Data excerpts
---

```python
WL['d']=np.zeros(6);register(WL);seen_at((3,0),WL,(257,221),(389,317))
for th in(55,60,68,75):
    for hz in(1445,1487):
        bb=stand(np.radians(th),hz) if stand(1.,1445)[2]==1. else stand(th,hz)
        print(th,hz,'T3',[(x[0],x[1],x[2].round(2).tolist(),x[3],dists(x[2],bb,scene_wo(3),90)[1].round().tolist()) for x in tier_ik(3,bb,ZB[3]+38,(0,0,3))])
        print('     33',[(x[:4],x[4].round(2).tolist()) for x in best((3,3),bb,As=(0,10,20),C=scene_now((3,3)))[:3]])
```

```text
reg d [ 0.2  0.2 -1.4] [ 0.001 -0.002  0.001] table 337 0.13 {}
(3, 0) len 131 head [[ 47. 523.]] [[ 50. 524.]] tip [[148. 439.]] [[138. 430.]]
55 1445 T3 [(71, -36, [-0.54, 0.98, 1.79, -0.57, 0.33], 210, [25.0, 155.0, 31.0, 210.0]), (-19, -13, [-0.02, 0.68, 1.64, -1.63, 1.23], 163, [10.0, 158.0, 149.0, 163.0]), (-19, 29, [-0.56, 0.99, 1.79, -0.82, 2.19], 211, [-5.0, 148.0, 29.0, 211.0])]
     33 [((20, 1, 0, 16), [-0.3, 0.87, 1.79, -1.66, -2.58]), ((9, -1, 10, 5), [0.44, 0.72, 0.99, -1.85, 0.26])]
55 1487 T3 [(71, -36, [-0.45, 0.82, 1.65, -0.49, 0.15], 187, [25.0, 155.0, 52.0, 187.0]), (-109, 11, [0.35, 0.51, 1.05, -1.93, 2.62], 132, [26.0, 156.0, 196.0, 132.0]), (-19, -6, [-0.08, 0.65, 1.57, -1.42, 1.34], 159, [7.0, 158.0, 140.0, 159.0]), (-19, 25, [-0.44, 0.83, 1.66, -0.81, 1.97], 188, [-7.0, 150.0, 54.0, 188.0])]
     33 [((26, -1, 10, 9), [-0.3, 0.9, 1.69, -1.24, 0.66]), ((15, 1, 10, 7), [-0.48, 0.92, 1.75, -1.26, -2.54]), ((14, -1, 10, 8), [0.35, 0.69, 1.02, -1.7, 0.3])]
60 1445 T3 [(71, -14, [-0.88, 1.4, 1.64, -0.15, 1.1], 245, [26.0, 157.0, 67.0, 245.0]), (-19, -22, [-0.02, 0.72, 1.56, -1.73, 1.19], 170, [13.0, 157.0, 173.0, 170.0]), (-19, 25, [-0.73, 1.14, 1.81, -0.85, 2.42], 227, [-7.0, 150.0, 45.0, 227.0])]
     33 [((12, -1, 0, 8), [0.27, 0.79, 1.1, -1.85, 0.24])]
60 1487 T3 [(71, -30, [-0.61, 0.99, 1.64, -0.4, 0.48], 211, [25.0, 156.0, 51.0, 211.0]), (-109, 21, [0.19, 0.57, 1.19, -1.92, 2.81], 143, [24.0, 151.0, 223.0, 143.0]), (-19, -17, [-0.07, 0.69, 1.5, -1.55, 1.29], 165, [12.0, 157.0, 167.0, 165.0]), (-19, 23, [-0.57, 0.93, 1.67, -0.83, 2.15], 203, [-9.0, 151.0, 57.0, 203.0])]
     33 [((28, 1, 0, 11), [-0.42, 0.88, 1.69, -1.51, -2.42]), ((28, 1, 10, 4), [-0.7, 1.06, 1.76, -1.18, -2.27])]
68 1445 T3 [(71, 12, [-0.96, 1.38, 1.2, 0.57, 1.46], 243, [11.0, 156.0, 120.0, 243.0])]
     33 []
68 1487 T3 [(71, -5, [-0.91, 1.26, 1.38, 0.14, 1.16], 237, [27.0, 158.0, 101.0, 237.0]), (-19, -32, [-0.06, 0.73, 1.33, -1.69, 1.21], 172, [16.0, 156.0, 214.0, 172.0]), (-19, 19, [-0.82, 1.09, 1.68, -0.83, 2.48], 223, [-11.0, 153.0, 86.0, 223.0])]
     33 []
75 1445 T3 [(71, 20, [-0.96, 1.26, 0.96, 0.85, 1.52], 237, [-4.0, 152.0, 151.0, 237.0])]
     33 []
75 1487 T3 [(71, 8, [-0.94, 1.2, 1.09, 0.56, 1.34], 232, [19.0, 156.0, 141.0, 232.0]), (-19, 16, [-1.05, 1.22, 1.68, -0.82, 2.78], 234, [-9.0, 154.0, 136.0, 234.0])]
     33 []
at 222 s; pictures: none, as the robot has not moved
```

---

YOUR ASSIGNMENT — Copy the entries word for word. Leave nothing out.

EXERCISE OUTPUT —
```python
WL['d']=np.zeros(6);register(WL);seen_at((3,0),WL,(257,221),(389,317))
for th in(55,60,68,75):
    for hz in(1445,1487):
        bb=stand(np.radians(th),hz) if stand(1.,1445)[2]==1. else stand(th,hz)
        print(th,hz,'T3',[(x[0],x[1],x[2].round(2).tolist(),x[3],dists(x[2],bb,scene_wo(3),90)[1].round().tolist()) for x in tier_ik(3,bb,ZB[3]+38,(0,0,3))])
        print('     33',[(x[:4],x[4].round(2).tolist()) for x in best((3,3),bb,As=(0,10,20),C=scene_now((3,3)))[:3]])
```

```text
reg d [ 0.2  0.2 -1.4] [ 0.001 -0.002  0.001] table 337 0.13 {}
(3, 0) len 131 head [[ 47. 523.]] [[ 50. 524.]] tip [[148. 439.]] [[138. 430.]]
55 1445 T3 [(71, -36, [-0.54, 0.98, 1.79, -0.57, 0.33], 210, [25.0, 155.0, 31.0, 210.0]), (-19, -13, [-0.02, 0.68, 1.64, -1.63, 1.23], 163, [10.0, 158.0, 149.0, 163.0]), (-19, 29, [-0.56, 0.99, 1.79, -0.82, 2.19], 211, [-5.0, 148.0, 29.0, 211.0])]
     33 [((20, 1, 0, 16), [-0.3, 0.87, 1.79, -1.66, -2.58]), ((9, -1, 10, 5), [0.44, 0.72, 0.99, -1.85, 0.26])]
55 1487 T3 [(71, -36, [-0.45, 0.82, 1.65, -0.49, 0.15], 187, [25.0, 155.0, 52.0, 187.0]), (-109, 11, [0.35, 0.51, 1.05, -1.93, 2.62], 132, [26.0, 156.0, 196.0, 132.0]), (-19, -6, [-0.08, 0.65, 1.57, -1.42, 1.34], 159, [7.0, 158.0, 140.0, 159.0]), (-19, 25, [-0.44, 0.83, 1.66, -0.81, 1.97], 188, [-7.0, 150.0, 54.0, 188.0])]
     33 [((26, -1, 10, 9), [-0.3, 0.9, 1.69, -1.24, 0.66]), ((15, 1, 10, 7), [-0.48, 0.92, 1.75, -1.26, -2.54]), ((14, -1, 10, 8), [0.35, 0.69, 1.02, -1.7, 0.3])]
60 1445 T3 [(71, -14, [-0.88, 1.4, 1.64, -0.15, 1.1], 245, [26.0, 157.0, 67.0, 245.0]), (-19, -22, [-0.02, 0.72, 1.56, -1.73, 1.19], 170, [13.0, 157.0, 173.0, 170.0]), (-19, 25, [-0.73, 1.14, 1.81, -0.85, 2.42], 227, [-7.0, 150.0, 45.0, 227.0])]
     33 [((12, -1, 0, 8), [0.27, 0.79, 1.1, -1.85, 0.24])]
60 1487 T3 [(71, -30, [-0.61, 0.99, 1.64, -0.4, 0.48], 211, [25.0, 156.0, 51.0, 211.0]), (-109, 21, [0.19, 0.57, 1.19, -1.92, 2.81], 143, [24.0, 151.0, 223.0, 143.0]), (-19, -17, [-0.07, 0.69, 1.5, -1.55, 1.29], 165, [12.0, 157.0, 167.0, 165.0]), (-19, 23, [-0.57, 0.93, 1.67, -0.83, 2.15], 203, [-9.0, 151.0, 57.0, 203.0])]
     33 [((28, 1, 0, 11), [-0.42, 0.88, 1.69, -1.51, -2.42]), ((28, 1, 10, 4), [-0.7, 1.06, 1.76, -1.18, -2.27])]
68 1445 T3 [(71, 12, [-0.96, 1.38, 1.2, 0.57, 1.46], 243, [11.0, 156.0, 120.0, 243.0])]
     33 []
68 1487 T3 [(71, -5, [-0.91, 1.26, 1.38, 0.14, 1.16], 237, [27.0, 158.0, 101.0, 237.0]), (-19, -32, [-0.06, 0.73, 1.33, -1.69, 1.21], 172, [16.0, 156.0, 214.0, 172.0]), (-19, 19, [-0.82, 1.09, 1.68, -0.83, 2.48], 223, [-11.0, 153.0, 86.0, 223.0])]
     33 []
75 1445 T3 [(71, 20, [-0.96, 1.26, 0.96, 0.85, 1.52], 237, [-4.0, 152.0, 151.0, 237.0])]
     33 []
75 1487 T3 [(71, 8, [-0.94, 1.2, 1.09, 0.56, 1.34], 232, [19.0, 156.0, 141.0, 232.0]), (-19, 16, [-1.05, 1.22, 1.68, -0.82, 2.78], 234, [-9.0, 154.0, 136.0, 234.0])]
     33 []
at 222 s; pictures: none, as the robot has not moved
```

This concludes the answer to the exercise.